Услышав эти слова, я буквально затрепетал от радости, но все же спросил:
— А почему ты убежала?
Она пожала плечами:
— Решила, что хуже от этого не будет. Мы повздорили — как раз на выставке Моксари, — и папа сказал что-то… о моем «состоянии». И я решила: если они так уверены, что я чокнутая, и будут продолжать так считать, что бы я ни делала, значит я могу позволить себе ночь свободы. Ты только представь, как это чудесно — оказаться в одиночестве после того, как два месяца кряду за тобой наблюдали денно и нощно! — Она взглянула на меня. — О, я знаю, что это нехорошо, неправильно. Но я по горло сыта тем, как они носятся со мной. Понимаешь?
Я кивнул:
— Теперь тебе все-таки нужно вернуться.
— Джейми, ты ведь не думаешь, что я должна всё им рассказать? Все… про Сару, про Чарльза и про… то, что я сама заварила эту кашу?
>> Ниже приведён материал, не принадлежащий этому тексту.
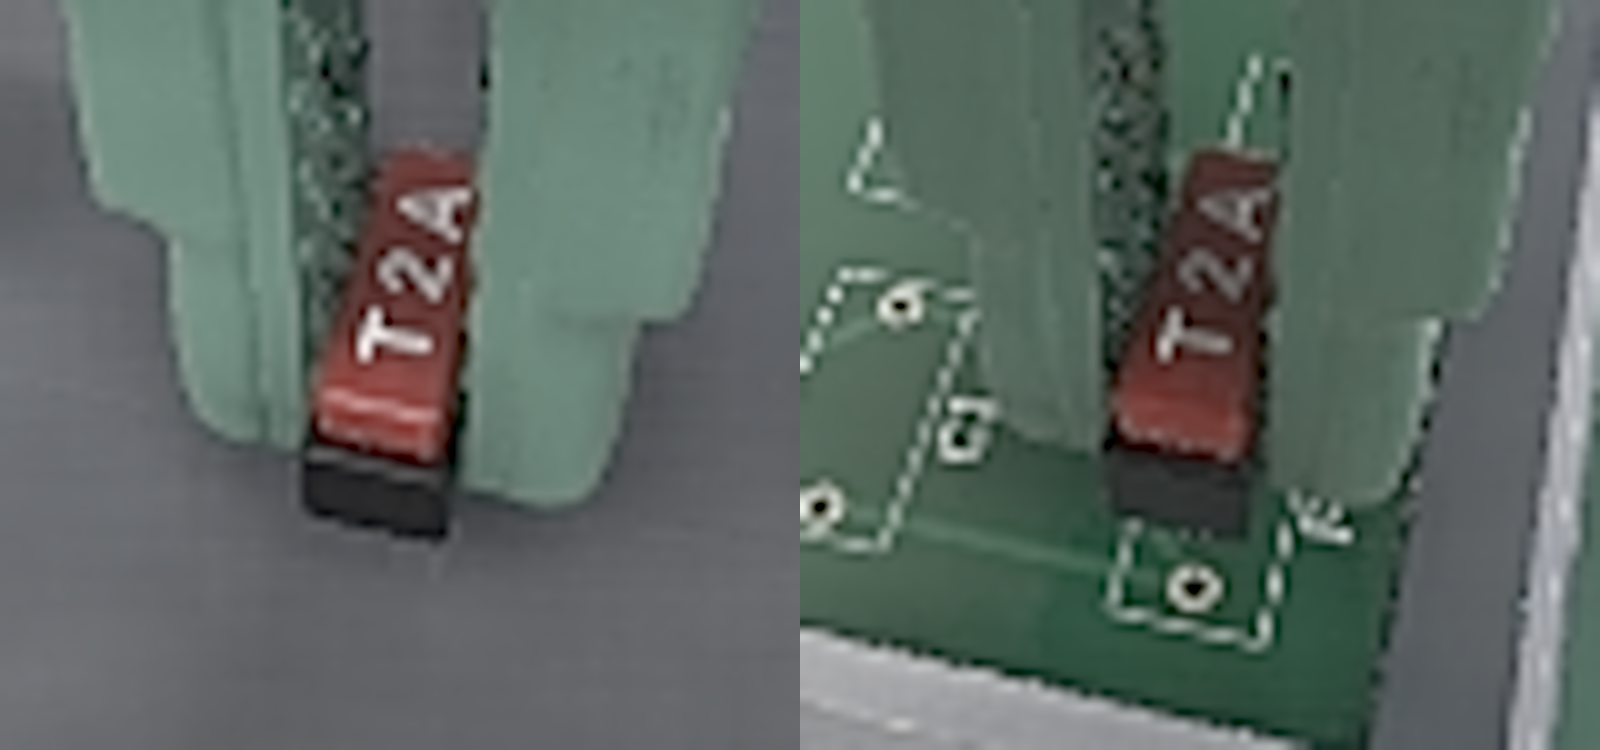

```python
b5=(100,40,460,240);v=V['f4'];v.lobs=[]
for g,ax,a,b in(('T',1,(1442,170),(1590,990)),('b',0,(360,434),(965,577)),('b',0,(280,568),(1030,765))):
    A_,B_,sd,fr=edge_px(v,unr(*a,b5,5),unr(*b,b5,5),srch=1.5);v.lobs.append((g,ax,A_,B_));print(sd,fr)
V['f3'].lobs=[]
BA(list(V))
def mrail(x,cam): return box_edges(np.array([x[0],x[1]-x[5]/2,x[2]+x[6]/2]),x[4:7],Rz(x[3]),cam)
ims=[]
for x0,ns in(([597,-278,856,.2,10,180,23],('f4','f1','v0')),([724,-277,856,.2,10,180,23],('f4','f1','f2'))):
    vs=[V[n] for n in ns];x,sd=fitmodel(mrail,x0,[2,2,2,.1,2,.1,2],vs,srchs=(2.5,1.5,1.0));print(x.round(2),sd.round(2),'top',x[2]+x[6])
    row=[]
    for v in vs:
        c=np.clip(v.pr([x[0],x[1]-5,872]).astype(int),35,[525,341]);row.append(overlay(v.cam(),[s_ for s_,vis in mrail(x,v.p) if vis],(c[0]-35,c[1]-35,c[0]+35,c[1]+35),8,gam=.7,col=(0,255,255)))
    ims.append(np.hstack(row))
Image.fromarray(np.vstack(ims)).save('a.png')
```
— Нет, — помедлив, произнес я, пытаясь рассуждать логически. — Но несколько часов назад, когда я с ними простился, они с ума сходили от волнения. Ты должна появиться в отеле, успокоить их и извиниться.
Она склонила голову:
— Хорошо.
Мы встали и вышли из кафе. Среди толпы, движущейся по Вацлавской площади, Элла взяла меня за руку и шепнула:
— Спасибо тебе, Джейми, — и поцеловала меня.
Грех — это сильное слово, ужасное. Но я больше не боюсь его. Я отдаю себе отчет, что Элла совершила грех, уведя Чарльза Стэнхоупа у Сары. Наверно, я тоже согрешил, пожелав, чтобы ее исповедь звучала лишь для меня одного. Я ревниво относился к ее откровенности.
Я мог бы посоветовать ей рассказать правду, сознаться в содеянном, но не сделал этого. И не объяснил ей, в чем состоит опасность обмана: я и сам тогда этого не понимал. А теперь я вижу, что ложь подобна прутьям клетки, со временем они становятся все более прочными. Как только клетка будет окончательно готова и пространство вокруг тебя замкнется прутьями, ты погиб.